I'm using Wireshark on my test Mac (11.1) and am seeing where my Microsoft NPS server responds with a certificate, with the Mac immediately closing the connection. I'm sifting through the logs to find out why that might be and will update with any findings.

ginakung
New Contributor III

I am also having this issue. Have you tested deleting the device inventory from Jamf and deleting the machine record from AD?

FrigidInIowa
New Contributor II

We have definitely tried removing the record in JAMF. We've also tried rebinding to AD, but I'm not certain if we deleted the computer object or not.

I am in the process of commissioning a new root CA server (the current unit is a 2008R2 under extended support) and will also be getting a SHA-2 cert deployed.

dstranathan
Valued Contributor II

Same issue here.

-AD-bound Macs running macOS 11.1 Big Sur.
-WPA2 Enterprise (TLS)
-Jamf Pro 10.26.0
-Internal Windows CA (2012R2) with a custom template.
-AD Root Cert is SHA-256. Upgraded from SHA-1 a year ago.
-Worked on Mojave and Catalina.
-Profile lands on target Mac usually, but even when it lands, 802.1x machine doesn't work.*
-Manually re-binding doesn't fix it.
-Pulling the 802.1x profile and re-pushing it from JSS doesn't fix it.
-My CA acknowledges that the Big Sur Mac has been issued a cert.

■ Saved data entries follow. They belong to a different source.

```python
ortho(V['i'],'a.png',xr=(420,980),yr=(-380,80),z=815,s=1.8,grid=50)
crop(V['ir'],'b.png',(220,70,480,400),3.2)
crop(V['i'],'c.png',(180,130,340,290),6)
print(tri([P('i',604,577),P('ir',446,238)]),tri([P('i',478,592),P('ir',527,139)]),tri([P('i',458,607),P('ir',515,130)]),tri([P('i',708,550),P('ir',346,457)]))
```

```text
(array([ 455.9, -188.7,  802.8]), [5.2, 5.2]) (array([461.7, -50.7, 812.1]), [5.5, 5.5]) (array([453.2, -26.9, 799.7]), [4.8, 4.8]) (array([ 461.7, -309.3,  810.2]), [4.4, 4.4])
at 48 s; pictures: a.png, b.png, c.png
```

*Sometimes I see an error in Jamf "The ‘Active Directory Certificate’ payload could not be installed. The certificate request failed." but the Cert Server says that the request was successful.

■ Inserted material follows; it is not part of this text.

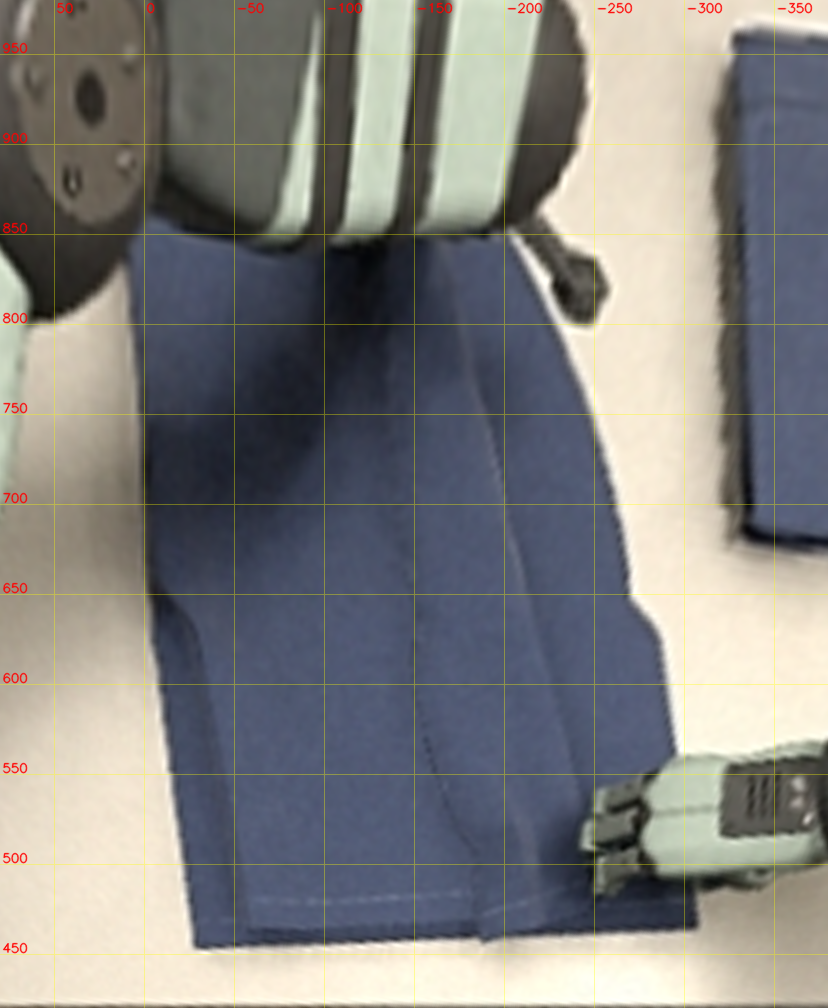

I also am seeing intermittent AD bind issues that I am trying to resolve. On occasion, the target Mac will lose its ability to search LDAP users/groups in AD. Then eventually it starts working again. Obviously this may all be related. I'm going to post another discussion regarding the AD issues separately from this discussion.

CommandShiftK
New Contributor III

I'm having this issue also

ccnetworkadmin
New Contributor

I've been successful in updating to a SHA-256 cert on a Windows 2016 rootCA. The good news is that I'm at least getting to NPS now, but the connection is being declined by NPS.

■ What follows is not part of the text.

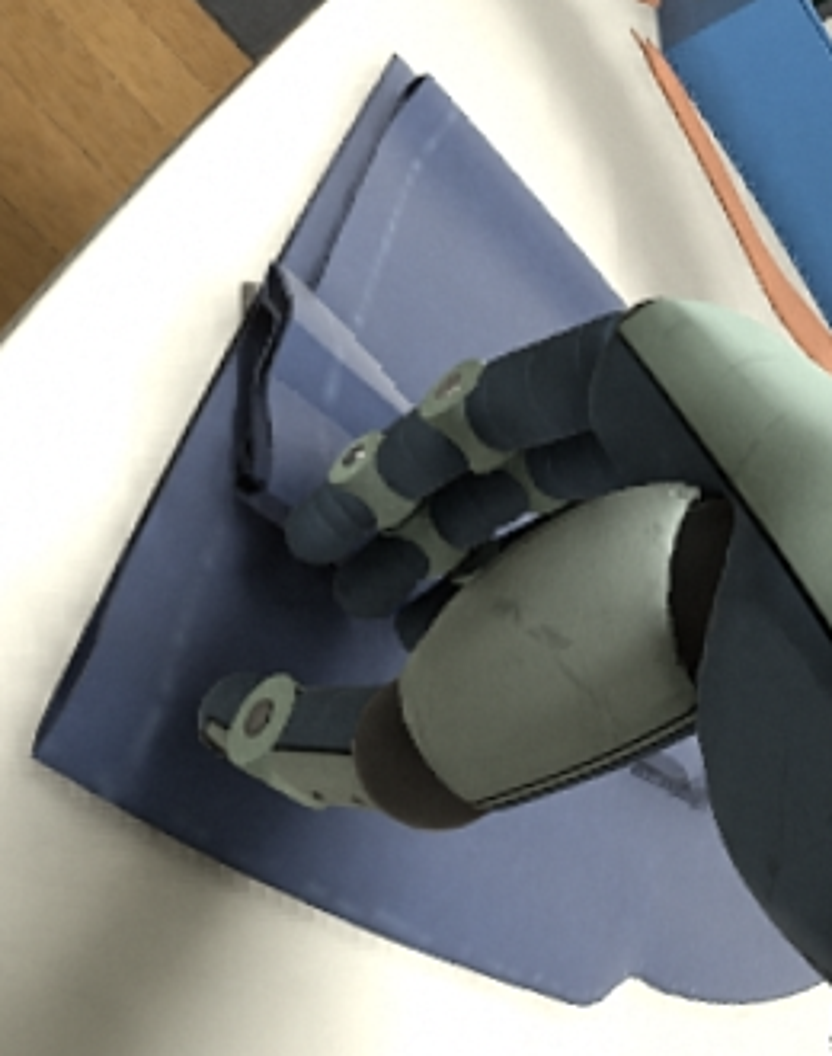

I'm stuck for the moment because I had deleted this test unit from Jamf and now have a non-removable Profile. I've got a Jamf support ticket open for help to get this machine's MDM profile removed and get it re-enrolled, then I'll play with configuration profiles to see if I can get it authenticating to 802.1x.

emily_walker
New Contributor

Anyone have a solution yet?

dstranathan
Valued Contributor II

I'm working with my network/security team and a Cisco-certified consultant on 802.1x (macOS Big Sur & WPA2 Enterprise & TLS & Cisco ISE & ADCS).

Maybe the forthcoming macOS 11.2 update will yield some results (I haven't had time to dig into the beta).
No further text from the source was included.